I have been wanting to write something about abuse, and women, and feminism since the Weinstein scandal broke out. I approached it from a handful of angles; I got about halfway through a misguided thought-piece about the matriarchy and social ladder of hyenas, I practiced a shpiel on the “not cool bro” mentality and how to assert it, I even tried to find some way to reconcile how much I loved Louis C.K.’s stand-up but hated his actions(hint, can’t be done), none of it felt right.
I think there’s a reason why.
I think there’s a pretty obvious reason why.

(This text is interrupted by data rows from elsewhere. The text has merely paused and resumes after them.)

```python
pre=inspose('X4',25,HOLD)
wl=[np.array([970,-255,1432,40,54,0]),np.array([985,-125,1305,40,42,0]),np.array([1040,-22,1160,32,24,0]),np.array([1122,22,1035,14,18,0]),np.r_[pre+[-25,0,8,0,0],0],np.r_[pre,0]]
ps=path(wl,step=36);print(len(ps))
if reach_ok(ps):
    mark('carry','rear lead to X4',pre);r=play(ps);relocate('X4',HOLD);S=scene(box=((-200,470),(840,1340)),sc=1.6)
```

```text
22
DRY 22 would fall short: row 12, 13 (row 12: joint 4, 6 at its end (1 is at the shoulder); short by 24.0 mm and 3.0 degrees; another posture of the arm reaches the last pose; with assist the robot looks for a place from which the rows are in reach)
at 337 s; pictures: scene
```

I think there is an elephant, that is not just in the room, but has swollen and contorted itself so violently it has become the room. And on its tusks the reason is chiseled: that anytime abuse has made the brief cameo appearances in my life that it has, I was on the other side of it.

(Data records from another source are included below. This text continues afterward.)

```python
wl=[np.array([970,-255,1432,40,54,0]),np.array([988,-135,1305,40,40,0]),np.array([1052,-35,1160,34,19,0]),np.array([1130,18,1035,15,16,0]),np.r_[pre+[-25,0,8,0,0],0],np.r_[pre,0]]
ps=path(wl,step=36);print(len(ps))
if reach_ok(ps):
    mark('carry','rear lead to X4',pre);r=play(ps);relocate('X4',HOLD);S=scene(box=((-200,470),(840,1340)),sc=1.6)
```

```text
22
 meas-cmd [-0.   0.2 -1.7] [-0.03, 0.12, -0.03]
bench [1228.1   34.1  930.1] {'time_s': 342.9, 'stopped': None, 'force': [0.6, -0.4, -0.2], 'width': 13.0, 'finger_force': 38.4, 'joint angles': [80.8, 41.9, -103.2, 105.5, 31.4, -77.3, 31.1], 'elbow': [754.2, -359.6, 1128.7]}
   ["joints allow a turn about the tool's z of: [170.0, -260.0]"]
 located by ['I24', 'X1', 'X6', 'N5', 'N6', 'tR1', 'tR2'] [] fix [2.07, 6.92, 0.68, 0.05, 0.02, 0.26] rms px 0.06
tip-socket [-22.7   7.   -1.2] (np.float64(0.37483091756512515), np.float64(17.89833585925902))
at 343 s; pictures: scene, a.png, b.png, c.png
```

“But its cool, because now I’m so fucking woke.“
That’s really it though isn’t it? Men’s silent complacence towards the heinous things that women, LGBTQ, and any folks that aren’t us have been dealing with on the daily? That’s nothing new. We’ve known that since day one.
“But, I mean, that’s the world we we’re raised in.”

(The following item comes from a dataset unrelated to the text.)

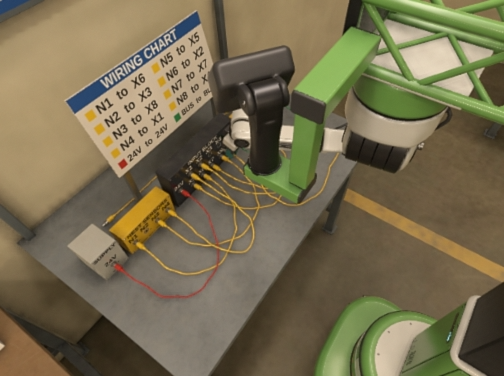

Morality is a light. A light that cannot be dimmed. And every time we convinced ourselves that something we did was excusable, we were placing thin white sheets in front of something bright and burning, until we couldn’t see the source anymore. But we knew it was still there. It was always there. There was just enough thinly woven something between us and it that we didn’t have to care anymore. But that light was still there, still shining, still glowing, still hot.
“Chill out, it was a joke.”
So we forgot about it. Forgot that there was something important trying to tell us something important. We hung up more sheets. Sheets with feverishly scrawled words in the darkest ink we could find, that said things like; “I wouldn’t”, “I didn’t”, “I won’t”, when of course we did, were, and will.
“I dunno man, I was hammered, who’s to say?”
We didn’t stop the thing we knew was wrong. We couldn’t silence the voice. We couldn’t dim the light. We just made it shine on things that weren’t us; thinner things, things that diffused and refracted, until what finally illuminated us was soft and assuring. We made it whisper caveats that gleefully excluded our names. We tried turning our lanterns and found that anything it cast its gaze on made us sick. So we put up more sheets.
“It is what it is.”
There is a burn coming. A burn to expunge eyes that appraise and singe hands that grasp. That light that we forgot about, that light that we chose to ignore, that light that we barricaded behind cotton and nothing, that light that used to throw itself against the walls of our chests until it became more comfortable to extract; it hasn’t cooled. It was never softened. It didn’t change. Its only grown. Its angry now, as it has always been. And it was our mistake for hiding it behind something flammable.